Puse en la mesa huevos, tortas de maíz y té -más leche caliente azucarada que té- para Benjamin y para mí. Ambos necesitábamos elevar el nivel de azúcar en la sangre. Saqué un par de aspirinas del frasco que llevaba en el bolso y me las tomé con el té. Con un poco de suerte me aliviarían el hombro dolorido.
Benjamin terminó sus plegarias, mirándome un poco a la defensiva. Las oraciones diarias le habrían servido de consuelo durante los largos días que había pasado solo, proporcionándole algo en lo que apoyarse.
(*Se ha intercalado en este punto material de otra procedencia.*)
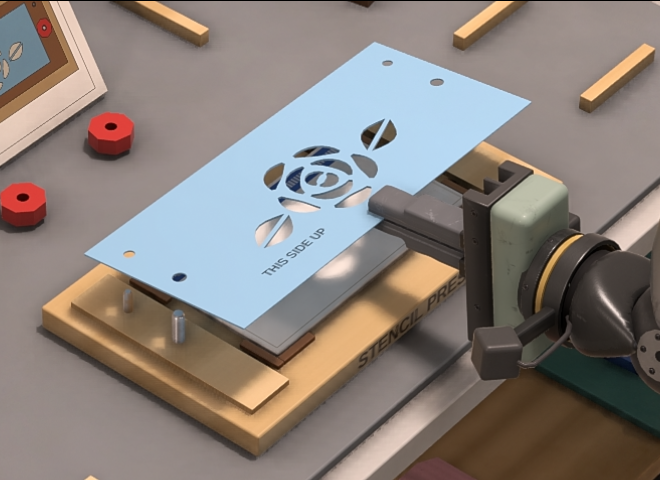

El Corán de su padre funcionaba como los ejercicios vocales de mi madre: la rutina de los seres queridos te hace sentir que están contigo.
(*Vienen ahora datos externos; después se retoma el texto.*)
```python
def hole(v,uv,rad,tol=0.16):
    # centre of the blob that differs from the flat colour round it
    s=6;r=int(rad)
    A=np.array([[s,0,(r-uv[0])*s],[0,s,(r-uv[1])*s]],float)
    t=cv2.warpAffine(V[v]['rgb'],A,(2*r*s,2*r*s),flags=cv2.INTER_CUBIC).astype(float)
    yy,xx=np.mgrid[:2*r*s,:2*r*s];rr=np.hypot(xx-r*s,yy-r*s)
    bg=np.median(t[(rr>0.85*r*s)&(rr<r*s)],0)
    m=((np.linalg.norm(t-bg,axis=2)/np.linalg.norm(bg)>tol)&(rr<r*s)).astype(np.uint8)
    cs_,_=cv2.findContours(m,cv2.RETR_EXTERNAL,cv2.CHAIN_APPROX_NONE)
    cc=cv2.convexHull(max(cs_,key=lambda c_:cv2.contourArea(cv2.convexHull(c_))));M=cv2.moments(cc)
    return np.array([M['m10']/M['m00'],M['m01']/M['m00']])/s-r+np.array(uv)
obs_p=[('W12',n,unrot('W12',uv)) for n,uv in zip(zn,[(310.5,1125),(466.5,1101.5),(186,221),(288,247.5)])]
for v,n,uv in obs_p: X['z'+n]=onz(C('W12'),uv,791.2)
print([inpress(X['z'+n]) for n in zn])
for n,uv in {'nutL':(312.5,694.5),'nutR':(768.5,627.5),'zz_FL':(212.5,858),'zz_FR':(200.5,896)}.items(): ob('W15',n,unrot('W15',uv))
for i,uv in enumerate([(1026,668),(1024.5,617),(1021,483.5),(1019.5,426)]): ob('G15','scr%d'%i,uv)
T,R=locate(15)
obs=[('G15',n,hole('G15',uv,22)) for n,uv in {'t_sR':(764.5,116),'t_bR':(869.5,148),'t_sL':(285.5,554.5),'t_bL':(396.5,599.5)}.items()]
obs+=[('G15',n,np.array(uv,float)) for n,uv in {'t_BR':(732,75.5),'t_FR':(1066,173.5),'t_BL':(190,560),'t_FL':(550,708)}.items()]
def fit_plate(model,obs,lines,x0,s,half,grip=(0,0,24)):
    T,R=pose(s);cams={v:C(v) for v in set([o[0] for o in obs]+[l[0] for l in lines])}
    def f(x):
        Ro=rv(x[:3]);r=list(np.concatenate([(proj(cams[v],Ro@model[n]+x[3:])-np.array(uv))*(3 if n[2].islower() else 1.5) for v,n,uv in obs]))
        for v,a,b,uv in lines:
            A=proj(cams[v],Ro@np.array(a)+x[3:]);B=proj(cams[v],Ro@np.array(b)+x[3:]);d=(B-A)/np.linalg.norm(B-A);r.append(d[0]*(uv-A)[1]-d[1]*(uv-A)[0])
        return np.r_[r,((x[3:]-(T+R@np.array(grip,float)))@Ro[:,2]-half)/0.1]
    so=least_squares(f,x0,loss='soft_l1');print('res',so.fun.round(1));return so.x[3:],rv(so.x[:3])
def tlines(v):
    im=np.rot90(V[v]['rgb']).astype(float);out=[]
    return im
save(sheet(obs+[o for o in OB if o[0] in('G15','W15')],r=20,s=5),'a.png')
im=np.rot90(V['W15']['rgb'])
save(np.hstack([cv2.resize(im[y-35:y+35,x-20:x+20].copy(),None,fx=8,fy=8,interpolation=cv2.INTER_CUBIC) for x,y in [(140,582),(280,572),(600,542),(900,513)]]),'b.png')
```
– ¿Ahora las noticias? -dijo-. Por favor, entérate de qué le ha pasado de Catterine.
– A Catherine -lo corregí sin pensar.
– A Catherine -repitió.
Volví a encender la radio. Finalmente, a la media, empezaron las noticias locales.
Respondiendo a la denuncia de algunos vecinos, la policía del condado de DuPage ha llevado a cabo una redada en una finca deshabitada de New Solway a primera hora del día. De acuerdo con el comisario Rick Salvi, un árabe al que se busca para ser interrogado en relación con el 11 de septiembre ha estado escondiéndose en la casa. El hombre logró escapar por una ventana del tercer piso mientras los oficiales registraban el interior. Mientras rastreaban minuciosamente el área, una muchacha de la zona fue herida por un disparo. El comisario se niega a confirmar el rumor de que fue uno de sus agentes quien realizó el disparo. La muchacha herida es Catherine Bayard, que daba un paseo nocturno por los jardines traseros de la casa de su abuelo, el editor de Chicago Calvin Bayard. El comisario Salvi dice que es posible que el hombre fugado hiriera a la señorita Bayard, y que entregará un informe completo una vez que haya examinado las armas de sus oficiales. La señorita Bayard se encuentra ingresada en un hospital de la zona en estado grave pero estable.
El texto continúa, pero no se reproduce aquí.